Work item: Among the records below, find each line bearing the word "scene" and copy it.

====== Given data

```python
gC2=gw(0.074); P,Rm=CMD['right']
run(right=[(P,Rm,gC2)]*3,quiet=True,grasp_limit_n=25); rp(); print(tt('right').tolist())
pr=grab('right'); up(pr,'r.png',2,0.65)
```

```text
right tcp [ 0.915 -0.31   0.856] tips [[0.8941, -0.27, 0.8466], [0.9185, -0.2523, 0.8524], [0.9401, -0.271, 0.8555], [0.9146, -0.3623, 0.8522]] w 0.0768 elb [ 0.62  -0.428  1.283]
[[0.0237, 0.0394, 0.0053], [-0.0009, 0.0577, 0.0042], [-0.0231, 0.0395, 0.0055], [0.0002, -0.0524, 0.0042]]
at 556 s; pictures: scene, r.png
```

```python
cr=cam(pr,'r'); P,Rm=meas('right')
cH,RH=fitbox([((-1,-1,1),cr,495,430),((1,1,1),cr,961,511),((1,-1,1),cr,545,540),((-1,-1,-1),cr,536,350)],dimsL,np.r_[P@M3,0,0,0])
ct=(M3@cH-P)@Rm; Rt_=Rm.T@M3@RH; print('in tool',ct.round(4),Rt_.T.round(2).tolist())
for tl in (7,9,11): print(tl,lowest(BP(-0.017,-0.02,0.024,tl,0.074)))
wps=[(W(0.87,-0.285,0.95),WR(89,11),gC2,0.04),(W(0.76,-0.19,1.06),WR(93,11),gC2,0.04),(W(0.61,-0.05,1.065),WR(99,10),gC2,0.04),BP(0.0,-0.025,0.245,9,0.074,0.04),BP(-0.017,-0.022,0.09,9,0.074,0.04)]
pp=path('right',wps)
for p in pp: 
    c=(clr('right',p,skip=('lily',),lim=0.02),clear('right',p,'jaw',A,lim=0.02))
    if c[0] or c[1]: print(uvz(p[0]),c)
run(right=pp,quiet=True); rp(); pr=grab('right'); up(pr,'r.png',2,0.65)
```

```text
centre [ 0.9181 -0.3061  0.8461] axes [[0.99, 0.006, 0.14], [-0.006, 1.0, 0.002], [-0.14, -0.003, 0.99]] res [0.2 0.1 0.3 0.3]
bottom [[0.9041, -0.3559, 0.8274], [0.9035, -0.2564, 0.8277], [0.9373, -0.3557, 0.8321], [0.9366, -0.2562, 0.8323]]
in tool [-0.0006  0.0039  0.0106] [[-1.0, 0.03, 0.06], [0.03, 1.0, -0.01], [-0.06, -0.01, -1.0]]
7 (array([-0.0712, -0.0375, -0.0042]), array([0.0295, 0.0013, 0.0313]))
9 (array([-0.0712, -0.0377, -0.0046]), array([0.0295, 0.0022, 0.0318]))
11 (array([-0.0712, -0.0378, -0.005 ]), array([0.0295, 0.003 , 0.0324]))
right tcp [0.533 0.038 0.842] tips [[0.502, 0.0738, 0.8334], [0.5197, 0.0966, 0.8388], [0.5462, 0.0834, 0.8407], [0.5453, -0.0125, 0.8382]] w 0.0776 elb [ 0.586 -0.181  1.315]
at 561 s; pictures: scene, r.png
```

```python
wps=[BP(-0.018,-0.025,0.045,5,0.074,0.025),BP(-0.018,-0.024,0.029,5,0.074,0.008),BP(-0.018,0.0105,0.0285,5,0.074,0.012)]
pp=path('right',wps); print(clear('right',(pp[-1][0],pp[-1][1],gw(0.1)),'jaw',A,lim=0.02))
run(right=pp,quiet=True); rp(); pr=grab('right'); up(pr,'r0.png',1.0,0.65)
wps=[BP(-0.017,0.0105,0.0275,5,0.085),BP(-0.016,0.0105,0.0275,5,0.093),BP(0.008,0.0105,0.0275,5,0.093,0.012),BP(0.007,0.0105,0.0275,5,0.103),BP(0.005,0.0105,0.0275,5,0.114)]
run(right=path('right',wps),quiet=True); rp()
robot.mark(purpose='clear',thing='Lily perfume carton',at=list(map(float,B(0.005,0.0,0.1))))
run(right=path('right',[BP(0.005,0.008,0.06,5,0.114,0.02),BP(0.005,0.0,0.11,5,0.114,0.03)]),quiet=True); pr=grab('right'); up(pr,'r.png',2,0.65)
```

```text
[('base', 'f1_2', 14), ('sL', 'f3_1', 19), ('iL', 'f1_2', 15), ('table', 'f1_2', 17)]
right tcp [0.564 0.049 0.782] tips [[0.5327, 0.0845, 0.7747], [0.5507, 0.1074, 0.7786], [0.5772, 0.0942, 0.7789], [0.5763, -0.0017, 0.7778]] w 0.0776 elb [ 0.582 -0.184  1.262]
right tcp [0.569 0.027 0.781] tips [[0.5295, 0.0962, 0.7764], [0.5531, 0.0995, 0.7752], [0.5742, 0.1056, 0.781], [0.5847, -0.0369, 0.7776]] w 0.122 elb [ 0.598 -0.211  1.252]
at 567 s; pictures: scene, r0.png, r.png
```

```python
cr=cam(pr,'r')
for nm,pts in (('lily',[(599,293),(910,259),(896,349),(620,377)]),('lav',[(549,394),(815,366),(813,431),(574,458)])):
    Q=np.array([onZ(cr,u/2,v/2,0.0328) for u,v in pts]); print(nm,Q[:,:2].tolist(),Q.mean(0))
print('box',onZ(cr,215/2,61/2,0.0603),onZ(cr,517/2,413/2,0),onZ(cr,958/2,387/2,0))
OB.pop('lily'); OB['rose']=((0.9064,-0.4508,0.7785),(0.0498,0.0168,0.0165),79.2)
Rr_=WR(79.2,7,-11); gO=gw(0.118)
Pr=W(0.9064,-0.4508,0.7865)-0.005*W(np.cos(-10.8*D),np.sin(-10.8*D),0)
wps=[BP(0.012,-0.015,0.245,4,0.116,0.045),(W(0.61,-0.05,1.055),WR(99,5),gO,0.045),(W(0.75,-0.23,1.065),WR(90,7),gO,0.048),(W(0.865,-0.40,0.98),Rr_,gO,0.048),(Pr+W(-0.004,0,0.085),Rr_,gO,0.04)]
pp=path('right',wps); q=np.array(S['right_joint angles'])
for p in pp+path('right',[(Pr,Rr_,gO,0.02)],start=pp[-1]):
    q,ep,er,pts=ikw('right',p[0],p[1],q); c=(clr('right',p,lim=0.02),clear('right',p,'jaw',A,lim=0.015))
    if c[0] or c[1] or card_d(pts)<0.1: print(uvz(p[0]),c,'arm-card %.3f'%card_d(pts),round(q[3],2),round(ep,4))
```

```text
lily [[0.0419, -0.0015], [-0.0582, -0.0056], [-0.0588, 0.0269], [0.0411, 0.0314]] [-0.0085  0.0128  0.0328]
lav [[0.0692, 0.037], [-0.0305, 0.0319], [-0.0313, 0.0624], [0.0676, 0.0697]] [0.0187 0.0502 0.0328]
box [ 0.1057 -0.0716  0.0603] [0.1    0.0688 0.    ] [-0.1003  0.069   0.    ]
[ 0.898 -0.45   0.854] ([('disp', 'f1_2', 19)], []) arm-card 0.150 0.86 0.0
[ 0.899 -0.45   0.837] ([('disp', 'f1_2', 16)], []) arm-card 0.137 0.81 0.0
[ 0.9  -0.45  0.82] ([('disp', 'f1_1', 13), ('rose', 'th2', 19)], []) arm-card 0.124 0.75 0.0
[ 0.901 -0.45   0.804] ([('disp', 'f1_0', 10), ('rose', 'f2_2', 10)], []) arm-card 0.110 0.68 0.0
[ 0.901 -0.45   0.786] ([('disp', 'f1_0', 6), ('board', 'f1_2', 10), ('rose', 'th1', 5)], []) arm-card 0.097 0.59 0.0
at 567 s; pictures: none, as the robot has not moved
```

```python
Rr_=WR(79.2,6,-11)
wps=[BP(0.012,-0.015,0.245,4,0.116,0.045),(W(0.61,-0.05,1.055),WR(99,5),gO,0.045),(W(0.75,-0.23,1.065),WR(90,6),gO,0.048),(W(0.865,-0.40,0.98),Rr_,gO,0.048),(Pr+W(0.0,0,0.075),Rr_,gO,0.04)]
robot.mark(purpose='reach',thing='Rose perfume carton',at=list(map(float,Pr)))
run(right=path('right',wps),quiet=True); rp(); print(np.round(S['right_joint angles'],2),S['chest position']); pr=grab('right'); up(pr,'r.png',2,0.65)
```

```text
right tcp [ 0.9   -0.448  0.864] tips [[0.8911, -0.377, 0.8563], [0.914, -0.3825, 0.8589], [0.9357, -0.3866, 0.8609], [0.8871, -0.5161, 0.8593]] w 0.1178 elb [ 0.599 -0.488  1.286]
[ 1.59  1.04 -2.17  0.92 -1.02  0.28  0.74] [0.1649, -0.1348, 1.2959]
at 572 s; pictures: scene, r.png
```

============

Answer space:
at 556 s; pictures: scene, r.png
at 561 s; pictures: scene, r.png
at 567 s; pictures: scene, r0.png, r.png
at 572 s; pictures: scene, r.png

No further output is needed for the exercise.